Cellular networks should brace for a ‘tsunami of data,’ says 5G Americas
5G Americas President: ‘5G is a transformational technology that is here to stay’
There is no doubt that 5G is taking over on a global scale at a much faster rate than the generations of cellular technology before it. There is also no doubt that 5G will bring with it a host of new use cases and applications that will, according to numerous experts, change the world as we know it. From President of 5G Americas Chris Pearson’s perspective, 5G is still in its very early stages, but it might lead to a bigger transformation a lot sooner than we think, and while there is much to be gained from such a transformation, it is also important to consider the challenges as well.
“There is a total of 56 commercial 5G deployments in the world as of February 14, 2020,” Pearson told RCR Wireless, “but […] as we progress quickly and globally, we [could]reach over 1 billion 5G connections by 2023.”
Because of the amount of new device connections expected in the years to come, there has been an increasing need for improved security at every level of the “intertwined technology ecosystem,” said Pearson.
He continued, “Security has always been at the forefront of mobile communications networks. It is the immune system which keeps a cellular network and ecosystem running. 3GPP has created new 5G security standards that include enhancements for encryption, mutual authentication, integrity protection, privacy and availability.”
The goal of the new security standards is to enhance security throughout the entire network, targeting the user plane, control plane and management traffic.

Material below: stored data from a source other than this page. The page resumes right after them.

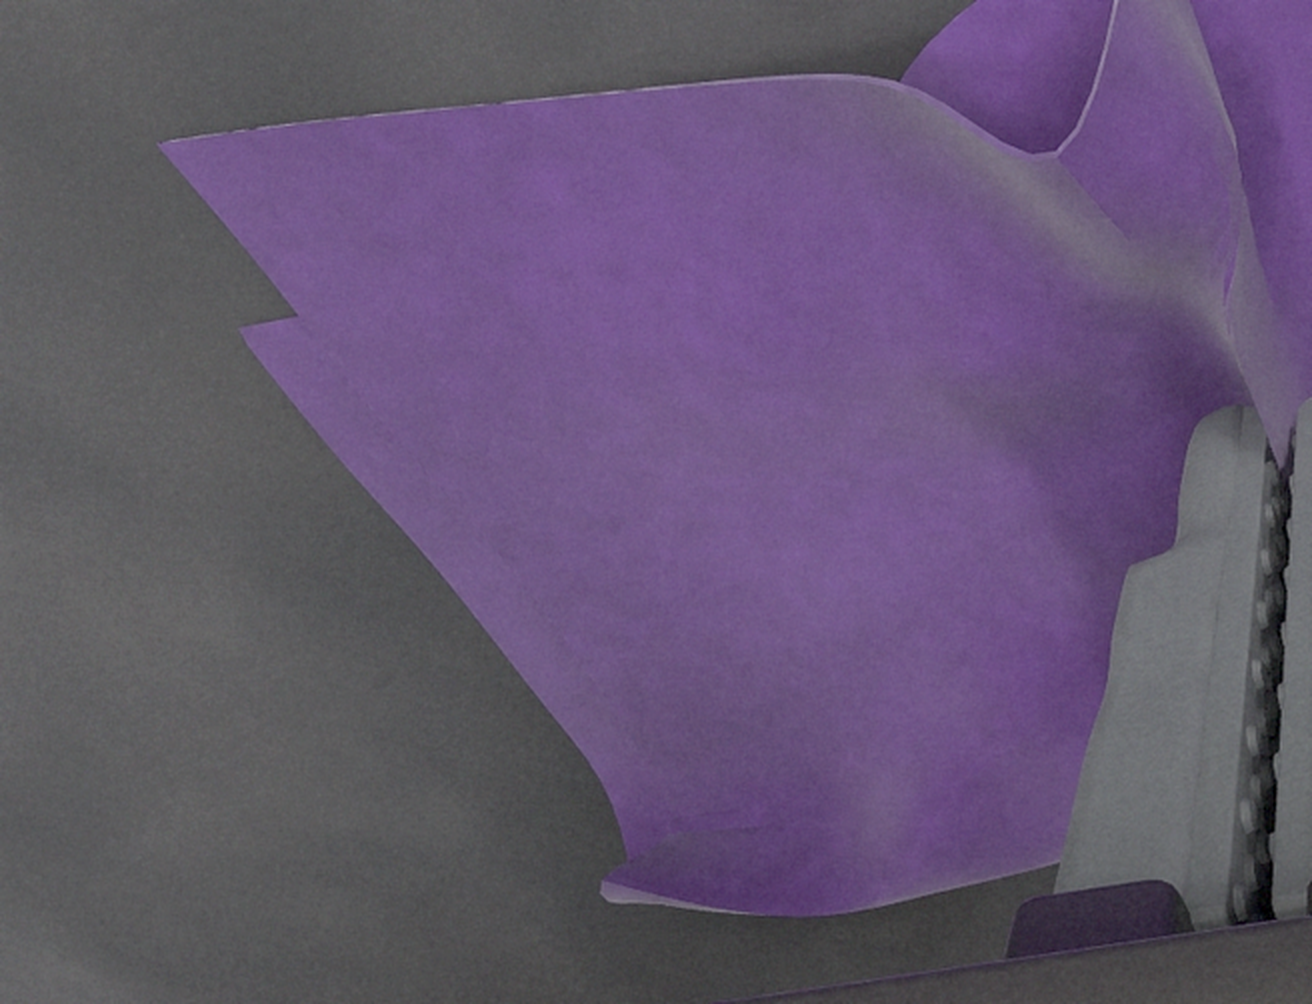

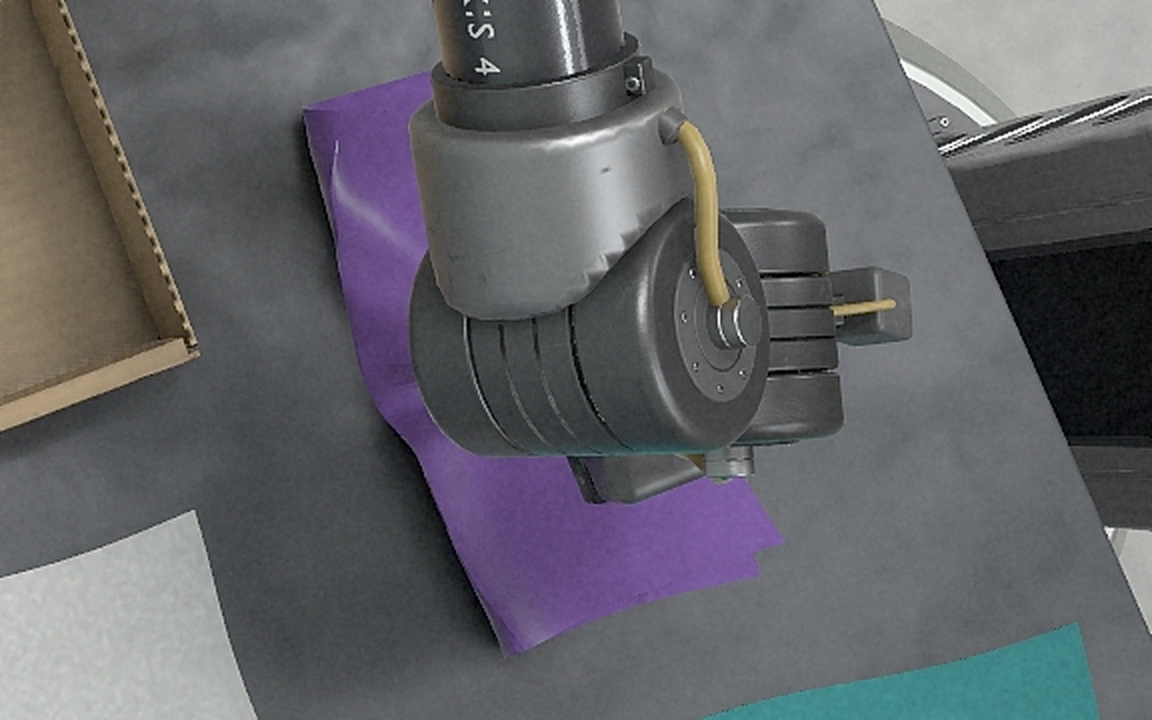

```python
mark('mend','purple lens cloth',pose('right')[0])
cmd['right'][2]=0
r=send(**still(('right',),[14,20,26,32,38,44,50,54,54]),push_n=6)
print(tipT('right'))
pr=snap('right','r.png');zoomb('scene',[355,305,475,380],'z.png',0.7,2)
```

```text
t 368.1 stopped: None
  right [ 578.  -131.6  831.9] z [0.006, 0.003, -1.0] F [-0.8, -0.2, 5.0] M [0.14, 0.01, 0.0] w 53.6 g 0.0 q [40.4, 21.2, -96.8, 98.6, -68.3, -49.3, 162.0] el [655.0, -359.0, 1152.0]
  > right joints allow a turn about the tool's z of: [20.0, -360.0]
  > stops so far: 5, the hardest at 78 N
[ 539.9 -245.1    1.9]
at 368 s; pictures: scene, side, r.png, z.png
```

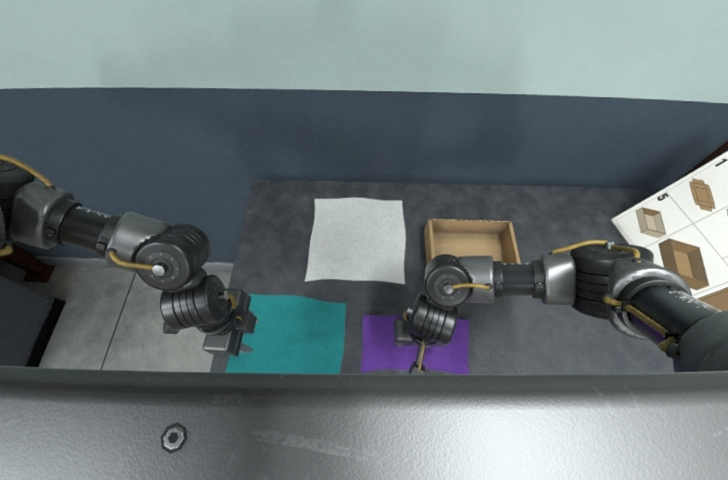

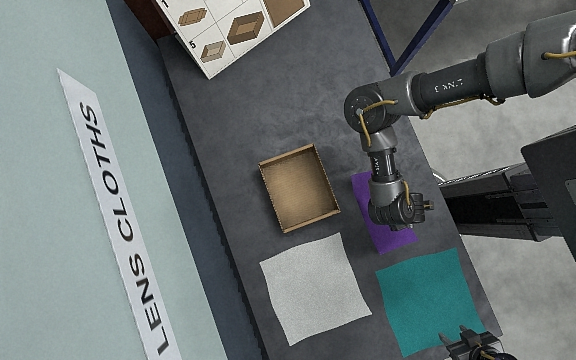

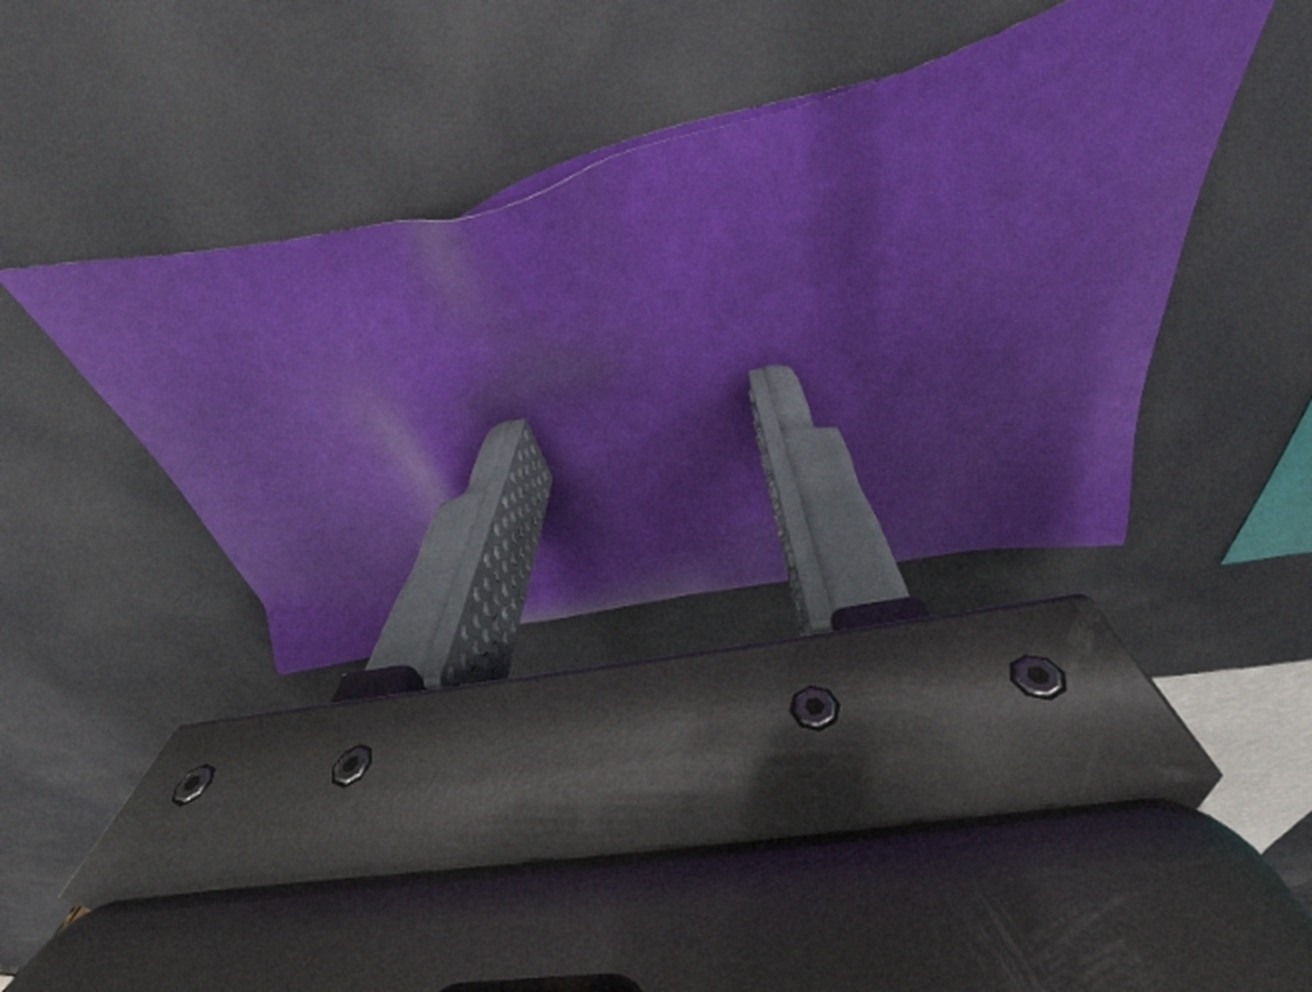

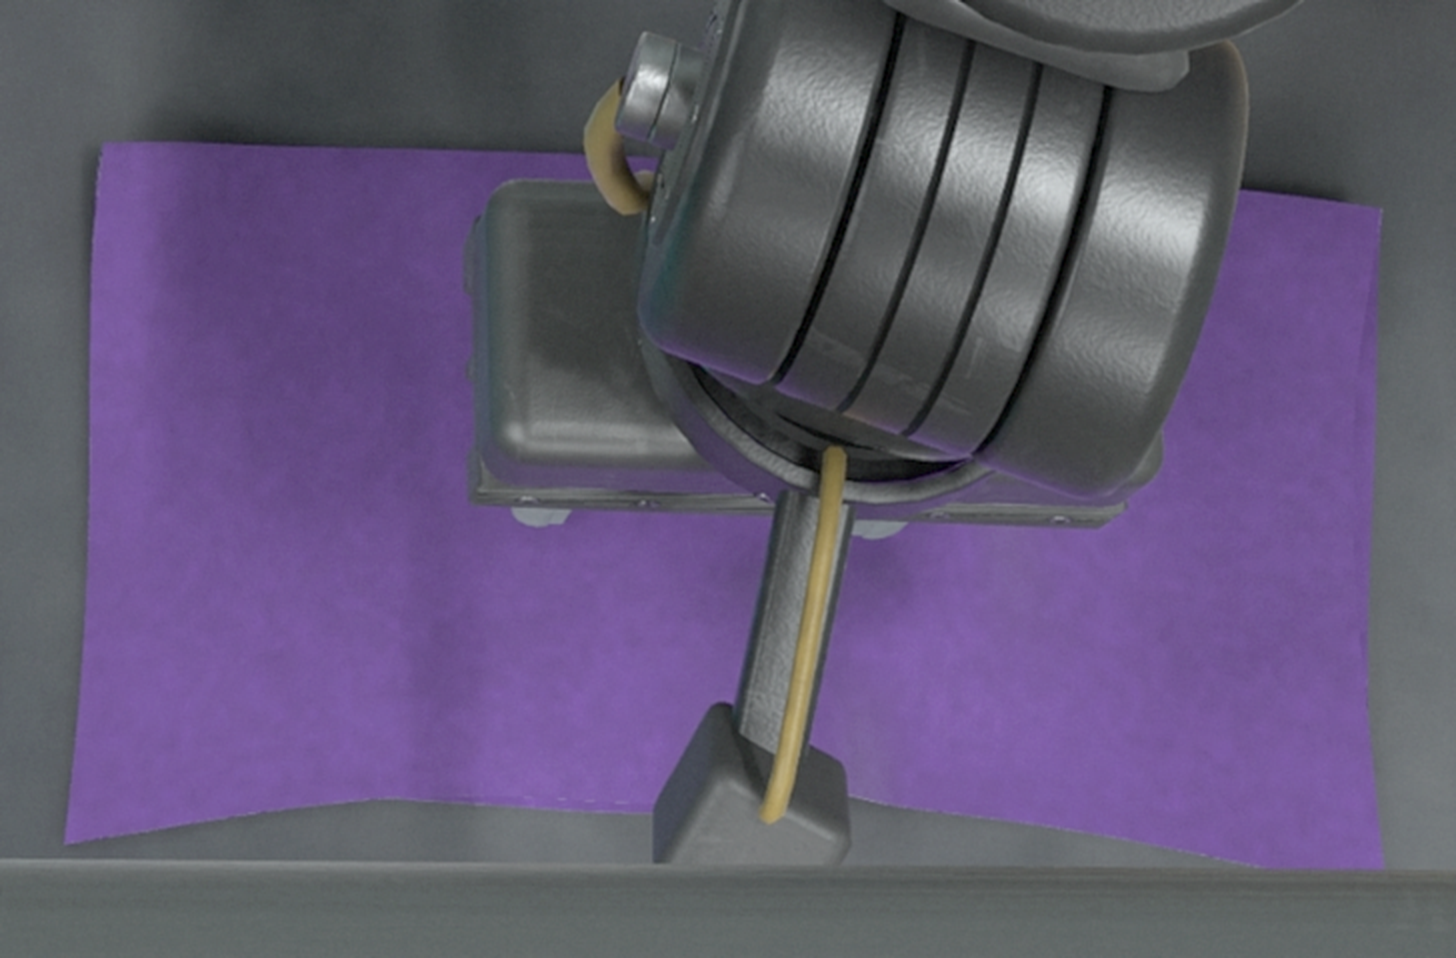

“National governments, enterprise, operator infrastructure, subscriber devices and IoT connections all require protection from numerous vulnerabilities points in the cyber threat landscape,” he added. “The new multi-level approach of the 5G security mechanisms are required to protect our connected world.”
5G Americas has also been focused on exploring how 5G is changing the way that networks are deployed and managed, and last year published a white paper on management, orchestration and automation.
“Mobile networks are on the cusp of riding a tsunami of data,” offered Pearson, “which will be exploding as more 5G networks are deployed throughout the Americas and the world.”
In fact, Pearson predicted that by 2022, there will be more than 12 billion mobile-ready devices and IoT connections, and by the same year, mobile networks will support more than 8 billion personal mobile devices and 4 billion IoT connections.
This amount of data will be impossible to manage manually, and operators will need to rely on AI and machine learning to get the job done, especially when it pertains to data analytics, predictive maintenance, fraud detection, and the automation of operations processes.
“In a fully integrated network model, intelligence would be embedded across all lines of a network operator’s business, from customer care, to billing, order management, alongside all the network and device management functions and applications,” Pearson explained. “Intelligent automation would sit on top of each of these functions, providing precise real-time, dynamic, and adaptive adjustments along every stretch of the enterprise.”
In conclusion, Pearson highlighted 5G’s broad impact, stating that the technology will “greatly expand the value of mobile wireless networks,” creating a much larger role for cellular than we have previously seen.